There’s alot of competing for funds and in-fighting in the Homeless Industrial Complex. They fight over money like crows fighting over road kill. When Stairways manager Mike Madeiros made a decision not to accept a grant because it would mean allowing transgender individuals into his shelter, Tenorio went on the warpath, complaining that they would lose that grant because Madeiros had refused it. Wow, that was an eye opener about the way these “non profits” are operated – too bad so few taxpayers were paying attention.

We also have disagreements over who will be served.  Madeiros was uncomfortable with allowing transgender or women in his all male shelter, worried about conflicts. Some shelters will not accept inebriated people, so CHAT (Chico Housing Action Team) has had set up “low barrier” shelters in houses around town.

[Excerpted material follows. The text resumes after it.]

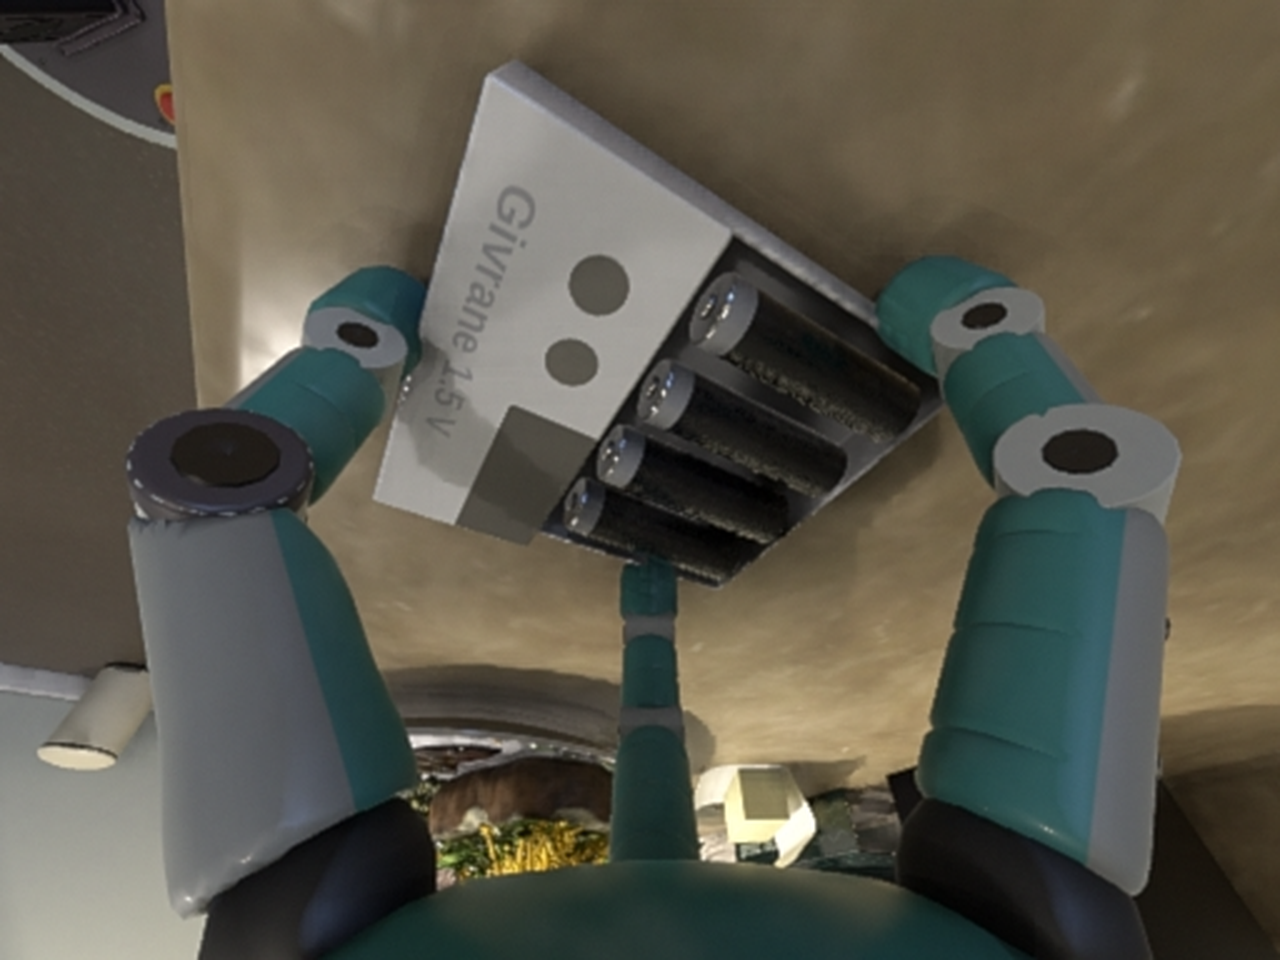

The city offers a warming tent, set up this weekend, that is supposed to be open to anyone who is cold. So far these tents have served less than 20 people a night, including city officials  and staffers.

And now Chico Housing Action Team wants to install “elderly” transients in Tough Sheds in a field along the freeway. 

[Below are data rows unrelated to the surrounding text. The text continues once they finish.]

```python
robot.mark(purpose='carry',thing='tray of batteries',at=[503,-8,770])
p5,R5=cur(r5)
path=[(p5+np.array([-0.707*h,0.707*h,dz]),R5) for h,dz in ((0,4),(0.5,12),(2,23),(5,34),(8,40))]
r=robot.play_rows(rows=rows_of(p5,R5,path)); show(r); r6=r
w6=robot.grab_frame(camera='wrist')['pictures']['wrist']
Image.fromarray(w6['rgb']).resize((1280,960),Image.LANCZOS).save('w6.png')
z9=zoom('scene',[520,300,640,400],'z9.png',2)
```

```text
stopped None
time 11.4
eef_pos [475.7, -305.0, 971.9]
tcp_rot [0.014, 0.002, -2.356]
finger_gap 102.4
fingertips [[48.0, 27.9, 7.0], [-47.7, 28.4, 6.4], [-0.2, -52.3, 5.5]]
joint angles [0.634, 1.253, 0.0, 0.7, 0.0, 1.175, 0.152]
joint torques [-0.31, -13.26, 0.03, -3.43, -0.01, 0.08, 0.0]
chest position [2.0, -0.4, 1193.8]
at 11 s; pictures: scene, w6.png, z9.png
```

All these programs are competing for money. And, as of this weekend, they are failing in their mission to get people off the street. 

In Chico we have many “low-income” subsidized housing projects. I just found out a huge old apartment building around the corner from one of my rentals is owned by HUD.  We have newer stuff, like Jarvis Gardens in south Chico, and 1200 Park Avenue, both built to house low-income seniors. These are public projects, paid for with tax dollars. 

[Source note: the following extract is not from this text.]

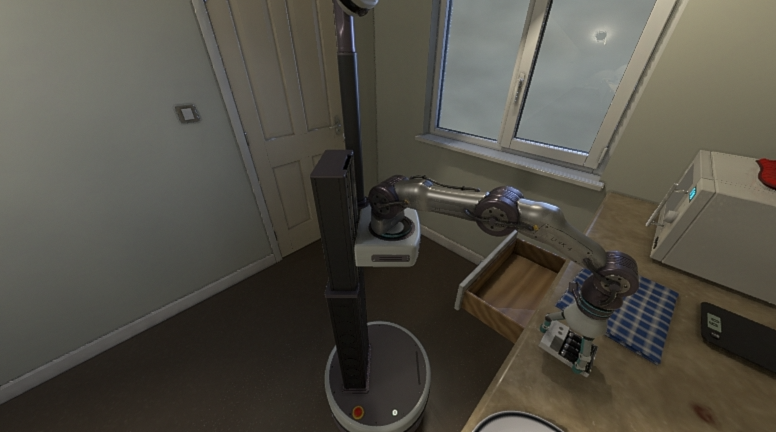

But again, there is a lack of coordination. The Camp Fire is a good example of how these agencies have failed – here we had truly needy people, a natural disaster, and we couldn’t house them? But we spend millions a year on programs set up for drug addicts and criminals? 

CHAT proposes little sheds built on an empty lot along the freeway. These people are duplicitous. They already run low-barrier shelters in homes spread out across Chico, no noticing of the neighbors – CHAT knows they need to keep this project a secret. They have nothing to crow about – no list of names of people permanently taken off the street into stable housing. No success stories. And every year, several people die out on the street, regardless of all their feel-good fascism.

Now they want to build a project with city support –  they’ve already racked up a pile of $taff Time with their demands.  They want to be let out of the regular building process, sub code, no environmental review, NO FEES. And they are not being honest about how much it will cost to provide sanitary infrastructure. They first said there would be a common bathroom – now they show us plumbed sheds with toilets? Those will all have to be hooked up to sewer, which is not available on the property. There isn’t even water or electricity on the lot. 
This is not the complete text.